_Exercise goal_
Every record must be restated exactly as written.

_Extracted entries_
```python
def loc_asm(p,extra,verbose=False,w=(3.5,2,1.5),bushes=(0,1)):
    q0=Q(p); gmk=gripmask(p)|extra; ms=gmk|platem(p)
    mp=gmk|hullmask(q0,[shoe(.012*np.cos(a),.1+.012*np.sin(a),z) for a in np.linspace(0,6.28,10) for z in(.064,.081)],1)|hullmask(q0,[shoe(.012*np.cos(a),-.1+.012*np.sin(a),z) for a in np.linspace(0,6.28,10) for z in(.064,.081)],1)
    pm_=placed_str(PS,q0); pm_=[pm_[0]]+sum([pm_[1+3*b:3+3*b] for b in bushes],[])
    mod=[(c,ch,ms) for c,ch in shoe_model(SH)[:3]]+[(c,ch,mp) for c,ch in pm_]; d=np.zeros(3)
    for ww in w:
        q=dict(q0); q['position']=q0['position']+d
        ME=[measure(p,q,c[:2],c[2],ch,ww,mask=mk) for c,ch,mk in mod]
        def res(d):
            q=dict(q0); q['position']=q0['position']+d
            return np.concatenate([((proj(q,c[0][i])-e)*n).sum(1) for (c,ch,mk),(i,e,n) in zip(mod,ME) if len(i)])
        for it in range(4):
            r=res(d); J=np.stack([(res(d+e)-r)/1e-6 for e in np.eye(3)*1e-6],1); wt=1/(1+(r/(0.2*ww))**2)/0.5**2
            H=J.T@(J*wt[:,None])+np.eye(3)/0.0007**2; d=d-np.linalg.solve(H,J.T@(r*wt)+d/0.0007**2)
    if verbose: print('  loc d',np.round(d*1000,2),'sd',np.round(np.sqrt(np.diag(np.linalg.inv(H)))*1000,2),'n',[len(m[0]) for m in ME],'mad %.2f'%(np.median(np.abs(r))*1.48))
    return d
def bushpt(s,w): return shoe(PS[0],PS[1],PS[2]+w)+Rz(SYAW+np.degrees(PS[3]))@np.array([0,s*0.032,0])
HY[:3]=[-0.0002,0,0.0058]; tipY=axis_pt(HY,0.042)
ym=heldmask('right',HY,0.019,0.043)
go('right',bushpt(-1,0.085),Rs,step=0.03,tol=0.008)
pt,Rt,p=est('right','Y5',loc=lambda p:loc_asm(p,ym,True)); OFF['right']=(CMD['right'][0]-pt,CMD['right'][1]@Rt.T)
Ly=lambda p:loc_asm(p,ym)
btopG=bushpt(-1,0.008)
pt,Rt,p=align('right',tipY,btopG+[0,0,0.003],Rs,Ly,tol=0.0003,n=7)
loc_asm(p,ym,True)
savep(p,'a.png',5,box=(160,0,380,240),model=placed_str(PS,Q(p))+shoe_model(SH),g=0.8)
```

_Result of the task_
```python
def loc_asm(p,extra,verbose=False,w=(3.5,2,1.5),bushes=(0,1)):
    q0=Q(p); gmk=gripmask(p)|extra; ms=gmk|platem(p)
    mp=gmk|hullmask(q0,[shoe(.012*np.cos(a),.1+.012*np.sin(a),z) for a in np.linspace(0,6.28,10) for z in(.064,.081)],1)|hullmask(q0,[shoe(.012*np.cos(a),-.1+.012*np.sin(a),z) for a in np.linspace(0,6.28,10) for z in(.064,.081)],1)
    pm_=placed_str(PS,q0); pm_=[pm_[0]]+sum([pm_[1+3*b:3+3*b] for b in bushes],[])
    mod=[(c,ch,ms) for c,ch in shoe_model(SH)[:3]]+[(c,ch,mp) for c,ch in pm_]; d=np.zeros(3)
    for ww in w:
        q=dict(q0); q['position']=q0['position']+d
        ME=[measure(p,q,c[:2],c[2],ch,ww,mask=mk) for c,ch,mk in mod]
        def res(d):
            q=dict(q0); q['position']=q0['position']+d
            return np.concatenate([((proj(q,c[0][i])-e)*n).sum(1) for (c,ch,mk),(i,e,n) in zip(mod,ME) if len(i)])
        for it in range(4):
            r=res(d); J=np.stack([(res(d+e)-r)/1e-6 for e in np.eye(3)*1e-6],1); wt=1/(1+(r/(0.2*ww))**2)/0.5**2
            H=J.T@(J*wt[:,None])+np.eye(3)/0.0007**2; d=d-np.linalg.solve(H,J.T@(r*wt)+d/0.0007**2)
    if verbose: print('  loc d',np.round(d*1000,2),'sd',np.round(np.sqrt(np.diag(np.linalg.inv(H)))*1000,2),'n',[len(m[0]) for m in ME],'mad %.2f'%(np.median(np.abs(r))*1.48))
    return d
def bushpt(s,w): return shoe(PS[0],PS[1],PS[2]+w)+Rz(SYAW+np.degrees(PS[3]))@np.array([0,s*0.032,0])
HY[:3]=[-0.0002,0,0.0058]; tipY=axis_pt(HY,0.042)
ym=heldmask('right',HY,0.019,0.043)
go('right',bushpt(-1,0.085),Rs,step=0.03,tol=0.008)
pt,Rt,p=est('right','Y5',loc=lambda p:loc_asm(p,ym,True)); OFF['right']=(CMD['right'][0]-pt,CMD['right'][1]@Rt.T)
Ly=lambda p:loc_asm(p,ym)
btopG=bushpt(-1,0.008)
pt,Rt,p=align('right',tipY,btopG+[0,0,0.003],Rs,Ly,tol=0.0003,n=7)
loc_asm(p,ym,True)
savep(p,'a.png',5,box=(160,0,380,240),model=placed_str(PS,Q(p))+shoe_model(SH),g=0.8)
```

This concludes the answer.